To Deserve Victory is a passionate reflection of a period on which a lot of literature has been published from the more journalistic side, but not from those who were actively at work in the kitchen - read Estat Major, the so called "General Staff" - and without being the parents of anything, were part of the family. Madí does not say it, but he seems to manifest a certain frustration with too many attitudes that lack professionalism or a knowledge of history. He does not criticize this, because many of the actors found themselves present without any GPS to guide their movements when facing a capital that once had an empire and thus, if it has learned anything over the centuries, it is how to defend itself. There is no room for playing for a draw, when they lose, they lose everything. But when they win, they do so without second thoughts. They step over old allies and use all branches of power - including the tax agency, which he describes as the New Inquisition.

There is an idea hovering above the work that is timeless and at the centre of many of the defeats: division. Madí is a staunch defender of the pro-independence unity that has caused so many headaches and arguments between the two parties that are central: Junts and Esquerra. His position is based on a proven maxim: victories have always come from the hand of unity. But things are never that easy, especially when the road to be travelled is full of obstacles and here everyone is responsible and everyone has wounds, grievances, disappointments and humiliations. Turning around and looking at the adversary from your own ideological position has, for many of them, become an impossible action. I always remember, in these situations, Jordi Pujol when, after the attempts of Felipe González's government to incriminate him in the Banca Catalana case, returning years later to the Moncloa palace for an appointment with the Spanish prime minister who now needed his help. "I will never be able to forgive him, our relationship will be like a broken mirror that is impossible to put back together. But if I put it in a drawer and don't open it every day, things might be different," he explained before starting a negotiation that bore fruit.

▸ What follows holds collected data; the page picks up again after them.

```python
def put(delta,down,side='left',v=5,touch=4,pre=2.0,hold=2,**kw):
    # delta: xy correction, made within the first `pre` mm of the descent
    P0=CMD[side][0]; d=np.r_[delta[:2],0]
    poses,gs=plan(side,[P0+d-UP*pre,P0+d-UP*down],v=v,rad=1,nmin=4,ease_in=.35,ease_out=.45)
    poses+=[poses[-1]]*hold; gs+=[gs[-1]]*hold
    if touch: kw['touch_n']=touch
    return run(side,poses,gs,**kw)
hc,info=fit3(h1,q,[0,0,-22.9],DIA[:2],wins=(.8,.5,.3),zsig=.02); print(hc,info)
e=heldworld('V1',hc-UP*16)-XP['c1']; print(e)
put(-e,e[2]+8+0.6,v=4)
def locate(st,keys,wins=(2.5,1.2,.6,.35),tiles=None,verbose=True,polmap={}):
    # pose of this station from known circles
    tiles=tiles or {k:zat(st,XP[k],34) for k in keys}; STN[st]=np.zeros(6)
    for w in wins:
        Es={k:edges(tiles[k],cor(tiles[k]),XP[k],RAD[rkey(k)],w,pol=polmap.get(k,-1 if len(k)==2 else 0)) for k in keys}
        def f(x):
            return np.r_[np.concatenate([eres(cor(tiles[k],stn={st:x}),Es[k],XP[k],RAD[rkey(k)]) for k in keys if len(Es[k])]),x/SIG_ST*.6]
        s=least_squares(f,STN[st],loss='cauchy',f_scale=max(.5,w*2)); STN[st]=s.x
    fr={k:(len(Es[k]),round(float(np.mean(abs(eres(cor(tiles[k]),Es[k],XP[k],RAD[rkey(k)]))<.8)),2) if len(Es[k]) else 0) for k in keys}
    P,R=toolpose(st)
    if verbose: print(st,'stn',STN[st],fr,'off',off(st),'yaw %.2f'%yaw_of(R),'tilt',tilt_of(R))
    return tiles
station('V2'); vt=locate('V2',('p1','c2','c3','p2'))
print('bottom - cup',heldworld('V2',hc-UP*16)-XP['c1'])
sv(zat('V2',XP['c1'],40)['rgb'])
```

Madí defines the period 2018-2023 as the five Cainite years and considers three scenarios for the future: that we do nothing, that we do it again or that we do it differently

It should be easier between Carles Puigdemont and Oriol Junqueras than between Jordi Pujol and Felipe González, because, in the end, what is at stake is the future of Catalonia and here the broken mirror is none other than Catalonia itself, dismembered and to be rebuilt. Madí defines the 2018- 2023 period, the point where he ends the book, as the five Cainite years and proposes three future scenarios: that we do nothing, that we do it again or that we do it differently. He rebels against the first two options, but he is not sure that the third can be done, as he doubts that there is enough of a long-term view, nor the essential political unity and suitable political approach, to find a space that can provide Catalonia with all the political, economic and financial resources, taking advantage of the situation of the pro-independence parties in Madrid, before a new definitive assault. These are not the reflections of an outsider, but of someone who is considered by many in both main political spaces to be one of Catalonia's leading strategists. If not the chief strategist.